Panmunjom sınır köyünden bir kare
- Doğu Denizi'ndeki dikenli teller: Güney Kore'nin doğu sahilleri, muhtemel denizaltı sızmalarını engellemek için Kuzey Kore sınırından itibaren güneydeki Pohang'a kadar tel örgüyle çevriliymiş. Gece vakti tüm sahil şeridi askeri bölge haline geliyormuş. Kazara gece vakti sahile inerseniz Kuzeyli ajan olduğunuz şüphesiyle vurulmanız işten bile değilmiş.

- Güney Kore'nin kuzeyi vs güneyi: Eskiden merkezi hükümetle anlaşamayan ve yönetime göre daha muhafazakar olan bürokratlar ülkenin güneyine sürülürmüş. Bu insanlar da görüşlerini okullar açarak o bölgelerde yaymışlar. Sonuç olarak, ülkenin güney kısmında geleneksel Kore adetleri daha çok yer edinmiş.

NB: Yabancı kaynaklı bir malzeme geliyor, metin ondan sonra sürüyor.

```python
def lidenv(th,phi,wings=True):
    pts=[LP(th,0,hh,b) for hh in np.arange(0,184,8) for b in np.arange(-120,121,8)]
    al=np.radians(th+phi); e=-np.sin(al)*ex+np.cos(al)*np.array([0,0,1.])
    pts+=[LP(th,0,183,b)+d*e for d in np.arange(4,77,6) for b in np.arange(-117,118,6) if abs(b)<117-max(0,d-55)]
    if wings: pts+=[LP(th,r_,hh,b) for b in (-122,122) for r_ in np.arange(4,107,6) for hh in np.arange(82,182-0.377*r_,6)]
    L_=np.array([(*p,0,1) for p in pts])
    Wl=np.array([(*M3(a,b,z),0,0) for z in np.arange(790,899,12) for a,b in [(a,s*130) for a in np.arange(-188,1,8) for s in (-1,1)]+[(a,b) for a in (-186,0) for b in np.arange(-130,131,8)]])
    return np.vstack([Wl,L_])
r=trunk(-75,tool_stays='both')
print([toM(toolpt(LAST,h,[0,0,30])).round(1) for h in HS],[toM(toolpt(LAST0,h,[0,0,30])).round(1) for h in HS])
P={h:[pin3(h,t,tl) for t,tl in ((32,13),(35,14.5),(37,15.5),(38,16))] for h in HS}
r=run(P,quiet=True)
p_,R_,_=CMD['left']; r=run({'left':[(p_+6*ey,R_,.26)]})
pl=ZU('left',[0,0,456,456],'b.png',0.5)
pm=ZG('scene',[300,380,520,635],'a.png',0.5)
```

Genel seçimlerden birkaç gün önce Seul sokakları, Nisan 2012


- Seçimler: Türkiye'nin aksine seçimlerde partiler değil adaylar ön plana çıkıyormuş. Yoğun bir bölgeciliğin hakim olduğu ülkenin güneydoğu vilayeti Gyeongsang-do sadece ana muhalefet partisini, güneybatıdaki Jeolla-do ise sadece iktidar partisini desteklermiş. Bu bölgecilik tutumunun kökleri ta krallık dönemine kadar uzanıyormuş. Ama asıl 1980'deki Gwangju olayları, Gyeongsan-do ile Jeolla-do arasındaki bölgeciliğin kan davasına dönüşmesine yol açmış. 18 Mayıs 1980'de Kore'nin güneybatısındaki Gwangju şehrinde başlayan ve 27 Mayıs'a kadar süren hükümet karşıtı halk ayaklanması, o zamanki askeri rejim tarafından kanlı bir şekilde bastırılmış ve 200'den fazla sivil hayatını kaybetmiş.